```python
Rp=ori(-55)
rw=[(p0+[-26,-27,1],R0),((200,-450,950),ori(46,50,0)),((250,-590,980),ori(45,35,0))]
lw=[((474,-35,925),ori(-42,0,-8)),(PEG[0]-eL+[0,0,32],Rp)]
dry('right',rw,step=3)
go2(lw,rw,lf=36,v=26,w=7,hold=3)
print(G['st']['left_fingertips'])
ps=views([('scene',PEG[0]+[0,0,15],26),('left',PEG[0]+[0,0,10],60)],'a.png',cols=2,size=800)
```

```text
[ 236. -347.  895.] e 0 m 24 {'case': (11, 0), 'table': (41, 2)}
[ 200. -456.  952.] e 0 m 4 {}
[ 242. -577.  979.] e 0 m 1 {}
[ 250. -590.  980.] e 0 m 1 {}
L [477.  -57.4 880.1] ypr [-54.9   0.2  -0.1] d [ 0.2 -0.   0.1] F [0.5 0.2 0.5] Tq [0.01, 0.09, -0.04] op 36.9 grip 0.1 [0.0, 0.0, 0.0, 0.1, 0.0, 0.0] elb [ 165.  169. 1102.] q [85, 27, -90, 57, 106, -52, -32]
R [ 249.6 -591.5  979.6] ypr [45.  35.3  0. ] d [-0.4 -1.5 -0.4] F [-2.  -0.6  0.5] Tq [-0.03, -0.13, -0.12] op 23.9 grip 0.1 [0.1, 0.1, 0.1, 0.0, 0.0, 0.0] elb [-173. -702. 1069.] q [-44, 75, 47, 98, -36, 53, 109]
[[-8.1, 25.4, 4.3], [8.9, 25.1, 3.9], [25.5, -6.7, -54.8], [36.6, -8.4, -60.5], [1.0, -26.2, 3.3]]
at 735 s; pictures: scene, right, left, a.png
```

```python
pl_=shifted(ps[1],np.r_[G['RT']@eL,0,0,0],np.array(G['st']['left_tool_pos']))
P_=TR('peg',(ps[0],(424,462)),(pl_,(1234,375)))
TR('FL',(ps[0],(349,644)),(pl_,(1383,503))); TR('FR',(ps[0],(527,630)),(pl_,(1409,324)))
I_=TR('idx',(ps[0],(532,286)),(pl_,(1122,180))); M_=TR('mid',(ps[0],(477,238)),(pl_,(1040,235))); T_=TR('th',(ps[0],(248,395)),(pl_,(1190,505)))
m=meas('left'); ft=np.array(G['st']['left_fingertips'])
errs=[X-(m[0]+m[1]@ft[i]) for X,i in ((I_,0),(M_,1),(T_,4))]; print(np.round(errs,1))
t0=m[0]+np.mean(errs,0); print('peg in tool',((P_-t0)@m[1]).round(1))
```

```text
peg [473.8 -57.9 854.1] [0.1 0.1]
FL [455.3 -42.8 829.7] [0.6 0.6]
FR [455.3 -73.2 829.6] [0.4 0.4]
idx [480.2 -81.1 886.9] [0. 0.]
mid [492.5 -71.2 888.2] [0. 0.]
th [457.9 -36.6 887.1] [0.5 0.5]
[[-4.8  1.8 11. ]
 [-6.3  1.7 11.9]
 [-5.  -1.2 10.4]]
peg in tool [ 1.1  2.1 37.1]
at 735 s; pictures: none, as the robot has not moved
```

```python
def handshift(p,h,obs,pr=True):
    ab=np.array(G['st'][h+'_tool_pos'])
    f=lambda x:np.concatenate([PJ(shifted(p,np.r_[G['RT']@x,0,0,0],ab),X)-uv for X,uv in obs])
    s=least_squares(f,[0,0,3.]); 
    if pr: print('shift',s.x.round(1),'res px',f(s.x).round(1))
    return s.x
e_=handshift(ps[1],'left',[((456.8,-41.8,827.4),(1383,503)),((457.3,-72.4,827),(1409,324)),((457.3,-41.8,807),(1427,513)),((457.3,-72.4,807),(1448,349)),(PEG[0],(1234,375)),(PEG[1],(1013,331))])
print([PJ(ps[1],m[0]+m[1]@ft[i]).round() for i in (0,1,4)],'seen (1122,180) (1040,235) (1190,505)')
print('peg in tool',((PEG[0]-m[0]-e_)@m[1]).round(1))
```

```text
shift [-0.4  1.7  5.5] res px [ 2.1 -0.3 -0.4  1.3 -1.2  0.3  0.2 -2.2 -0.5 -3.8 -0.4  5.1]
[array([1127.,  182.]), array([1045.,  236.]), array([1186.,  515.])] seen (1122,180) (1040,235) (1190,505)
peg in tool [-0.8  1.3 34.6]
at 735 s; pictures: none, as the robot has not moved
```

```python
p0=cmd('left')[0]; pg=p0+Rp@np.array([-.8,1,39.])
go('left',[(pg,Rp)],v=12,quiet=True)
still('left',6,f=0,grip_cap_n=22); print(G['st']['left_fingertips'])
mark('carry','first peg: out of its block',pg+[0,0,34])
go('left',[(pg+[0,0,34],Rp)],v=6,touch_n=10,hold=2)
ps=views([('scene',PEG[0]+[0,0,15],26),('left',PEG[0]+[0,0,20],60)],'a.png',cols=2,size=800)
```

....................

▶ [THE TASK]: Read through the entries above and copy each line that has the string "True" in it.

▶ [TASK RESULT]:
def handshift(p,h,obs,pr=True):
go('left',[(pg,Rp)],v=12,quiet=True)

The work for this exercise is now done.